Dal 2008, infatti, le esigenze finanziarie delle imprese sono cambiate al punto da configurare una dinamica dell’erogazione bancaria differente a seconda dell’area geografica ma anche del breve, medio e lungo periodo: sono in crescita le richieste di credito nel breve perché le aziende devono soddisfare sempre di più le esigenze ordinarie (in sei anni risultano raddoppiate dal 6% del 2007) e restano pressoché stazionarie quelle di lungo periodo dal momento che le aziende non fanno investimenti.

A livello nazionale si registra una complessiva flessione del credito agrario ma nelle regioni del Nord le erogazioni bancarie, secondo Ismea, rilevano una crescita media annua: dell’1% nell’area del Nord Ovest e del 3% in quella di Nord Est. I dati macroeconomici del periodo preso in esame (2007-2012) mostrano come la flessione riguardi soprattutto l’area del Centro Italia e del Mezzogiorno ed evidenziano, dunque, l’importanza delle aree del Nord a discapito del Centro-Sud.

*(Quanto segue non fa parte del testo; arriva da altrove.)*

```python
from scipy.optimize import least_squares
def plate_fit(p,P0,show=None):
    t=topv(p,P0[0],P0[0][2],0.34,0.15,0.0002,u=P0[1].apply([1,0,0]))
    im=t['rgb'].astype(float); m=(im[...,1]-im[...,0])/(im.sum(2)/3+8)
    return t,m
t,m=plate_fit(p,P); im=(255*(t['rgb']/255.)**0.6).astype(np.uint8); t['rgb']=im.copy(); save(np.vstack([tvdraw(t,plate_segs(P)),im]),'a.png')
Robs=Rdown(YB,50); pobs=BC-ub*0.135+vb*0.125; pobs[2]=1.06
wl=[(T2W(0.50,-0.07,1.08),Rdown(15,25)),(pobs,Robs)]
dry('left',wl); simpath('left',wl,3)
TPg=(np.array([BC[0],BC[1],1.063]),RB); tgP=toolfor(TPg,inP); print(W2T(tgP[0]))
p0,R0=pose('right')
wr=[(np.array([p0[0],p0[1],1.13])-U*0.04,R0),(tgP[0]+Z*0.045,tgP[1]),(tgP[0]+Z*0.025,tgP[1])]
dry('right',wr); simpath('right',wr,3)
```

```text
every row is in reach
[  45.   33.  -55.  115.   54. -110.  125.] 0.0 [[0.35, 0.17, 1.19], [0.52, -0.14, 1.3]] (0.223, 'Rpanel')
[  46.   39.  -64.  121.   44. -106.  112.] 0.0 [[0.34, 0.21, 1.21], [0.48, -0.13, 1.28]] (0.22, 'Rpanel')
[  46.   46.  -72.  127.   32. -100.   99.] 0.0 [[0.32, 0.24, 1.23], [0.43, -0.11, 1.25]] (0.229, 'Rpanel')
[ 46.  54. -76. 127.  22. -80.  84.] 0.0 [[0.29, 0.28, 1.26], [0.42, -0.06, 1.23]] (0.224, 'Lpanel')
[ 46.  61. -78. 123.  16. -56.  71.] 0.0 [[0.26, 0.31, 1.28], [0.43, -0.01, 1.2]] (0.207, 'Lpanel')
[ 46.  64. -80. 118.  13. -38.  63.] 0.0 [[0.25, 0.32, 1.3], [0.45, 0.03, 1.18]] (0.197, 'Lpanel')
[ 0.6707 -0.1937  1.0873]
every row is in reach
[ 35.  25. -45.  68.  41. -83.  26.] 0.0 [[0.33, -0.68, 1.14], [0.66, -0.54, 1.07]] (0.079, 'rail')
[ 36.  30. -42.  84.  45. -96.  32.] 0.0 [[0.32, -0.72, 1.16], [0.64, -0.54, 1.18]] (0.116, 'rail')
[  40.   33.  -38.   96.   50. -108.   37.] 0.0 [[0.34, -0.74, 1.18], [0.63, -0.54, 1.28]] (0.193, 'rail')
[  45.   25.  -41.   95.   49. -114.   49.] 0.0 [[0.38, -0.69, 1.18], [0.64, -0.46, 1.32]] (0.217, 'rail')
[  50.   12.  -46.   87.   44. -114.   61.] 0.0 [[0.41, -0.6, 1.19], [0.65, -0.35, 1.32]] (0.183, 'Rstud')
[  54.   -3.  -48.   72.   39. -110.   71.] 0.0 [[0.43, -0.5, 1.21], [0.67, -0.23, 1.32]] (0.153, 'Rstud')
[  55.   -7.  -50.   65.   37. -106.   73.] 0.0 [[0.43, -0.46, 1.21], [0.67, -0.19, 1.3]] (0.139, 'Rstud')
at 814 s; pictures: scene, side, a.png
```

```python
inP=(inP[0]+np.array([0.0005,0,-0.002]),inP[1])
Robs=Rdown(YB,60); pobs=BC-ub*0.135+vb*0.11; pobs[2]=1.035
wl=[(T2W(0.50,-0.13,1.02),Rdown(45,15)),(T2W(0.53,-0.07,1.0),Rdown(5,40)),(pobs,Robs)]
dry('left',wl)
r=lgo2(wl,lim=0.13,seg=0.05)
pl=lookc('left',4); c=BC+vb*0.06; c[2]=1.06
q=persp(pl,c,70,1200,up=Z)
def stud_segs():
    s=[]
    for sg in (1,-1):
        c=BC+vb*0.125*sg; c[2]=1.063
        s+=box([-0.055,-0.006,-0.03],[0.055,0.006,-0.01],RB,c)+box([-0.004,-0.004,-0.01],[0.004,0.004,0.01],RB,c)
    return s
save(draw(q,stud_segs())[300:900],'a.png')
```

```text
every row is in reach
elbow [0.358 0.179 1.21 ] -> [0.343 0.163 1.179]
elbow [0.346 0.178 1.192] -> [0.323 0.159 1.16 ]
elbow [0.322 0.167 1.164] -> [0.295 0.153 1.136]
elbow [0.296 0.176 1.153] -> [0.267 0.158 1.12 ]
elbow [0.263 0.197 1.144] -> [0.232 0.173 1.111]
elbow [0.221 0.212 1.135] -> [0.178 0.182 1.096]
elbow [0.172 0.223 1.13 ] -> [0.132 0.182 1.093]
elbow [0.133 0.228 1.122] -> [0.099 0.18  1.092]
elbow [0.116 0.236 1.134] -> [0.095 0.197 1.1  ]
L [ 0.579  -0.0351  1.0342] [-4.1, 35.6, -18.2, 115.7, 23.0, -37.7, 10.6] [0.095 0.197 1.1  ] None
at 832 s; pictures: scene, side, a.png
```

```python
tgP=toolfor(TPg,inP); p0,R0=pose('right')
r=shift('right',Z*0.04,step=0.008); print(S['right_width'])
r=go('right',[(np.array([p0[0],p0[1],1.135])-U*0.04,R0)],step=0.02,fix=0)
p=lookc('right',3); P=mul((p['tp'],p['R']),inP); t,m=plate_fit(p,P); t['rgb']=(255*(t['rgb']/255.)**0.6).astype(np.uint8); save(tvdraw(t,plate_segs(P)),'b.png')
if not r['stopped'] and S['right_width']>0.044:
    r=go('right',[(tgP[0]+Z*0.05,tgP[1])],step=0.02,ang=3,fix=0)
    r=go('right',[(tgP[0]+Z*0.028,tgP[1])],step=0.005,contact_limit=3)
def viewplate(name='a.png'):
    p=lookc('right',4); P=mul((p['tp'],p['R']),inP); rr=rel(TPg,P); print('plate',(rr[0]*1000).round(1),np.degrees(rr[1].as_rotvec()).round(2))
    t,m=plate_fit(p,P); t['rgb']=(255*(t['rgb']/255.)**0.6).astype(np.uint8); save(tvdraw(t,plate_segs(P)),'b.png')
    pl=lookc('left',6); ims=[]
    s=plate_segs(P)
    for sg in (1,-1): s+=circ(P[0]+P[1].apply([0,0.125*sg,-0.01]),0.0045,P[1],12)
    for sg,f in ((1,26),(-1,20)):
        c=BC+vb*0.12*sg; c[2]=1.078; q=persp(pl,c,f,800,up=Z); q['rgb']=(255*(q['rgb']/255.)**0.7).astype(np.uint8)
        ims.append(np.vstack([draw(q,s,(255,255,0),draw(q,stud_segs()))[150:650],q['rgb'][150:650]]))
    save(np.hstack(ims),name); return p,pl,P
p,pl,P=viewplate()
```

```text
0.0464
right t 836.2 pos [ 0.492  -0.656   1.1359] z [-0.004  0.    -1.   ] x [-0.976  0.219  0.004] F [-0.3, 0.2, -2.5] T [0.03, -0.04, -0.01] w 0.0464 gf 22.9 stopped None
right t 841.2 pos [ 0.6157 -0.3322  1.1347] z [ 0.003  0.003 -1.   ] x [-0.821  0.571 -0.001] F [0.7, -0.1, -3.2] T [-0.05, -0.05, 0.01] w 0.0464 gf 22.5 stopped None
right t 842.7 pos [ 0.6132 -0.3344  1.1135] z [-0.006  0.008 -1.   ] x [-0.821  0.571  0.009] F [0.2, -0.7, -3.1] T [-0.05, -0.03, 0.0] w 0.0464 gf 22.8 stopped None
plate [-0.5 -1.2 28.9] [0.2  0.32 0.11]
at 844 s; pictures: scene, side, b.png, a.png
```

Le Regioni con una maggiore erogazione del credito agrario

Le aziende agrarie che hanno potuto usufruire di una maggiore erogazione del credito sono concentrate nelle regioni del Nord e tra queste la Lombardia è in testa con un importo di circa 514 milioni di euro corrispondente ad una crescita media annua dell’1%. L’Emilia Romagna con 360 milioni di erogazione e il Veneto con 342 milioni crescono rispettivamente del 7% e del 2%: cambia la struttura del credito agrario emiliano poichè si concentra su erogazioni con scadenza a 18 mesi che costituiscono il 27% delle erogazioni regionali a fronte del 2% di quelle erogate nel 2007. A seguire il Piemonte registra una crescita annua del credito agrario pari al 2% per un importo equivalente a circa 275 milioni di euro. Il Friuli Venezia Giulia, nonostante una contrazione del 4% rispetto al 2007, è la quinta regione del Nord per erogazione del credito agrario con 65 milioni.

Le erogazioni bancarie per le imprese agrarie nell’area del Mezzogiorno

Le Regioni del Centro-Sud sono quelle maggiormente colpite dal credit crunch, il fenomeno che ha colpito l’Italia a partire dalla scoppio della crisi del 2008. La stretta creditizia è stata determinata dalle forti contrazioni di erogazione del credito effettuato dalle banche. Secondo l’analisi elaborata da Ismea, nel Mezzogiorno d’Italia dal 2007 al 2012 si è verificata un’erosione media annua del credito agrario pari all’11%: una flessione che è più marcata di quella nazionale attestata sul 3%. Le regioni che ottengono maggiore erogazione di credito per le imprese agricole nell’area del Mezzogiorno sono Puglia e Sicilia rispettivamente per una cifra pari a 85 milioni e 84 milioni di euro circa nel 2012 contro 127 milioni e 122 milioni di euro.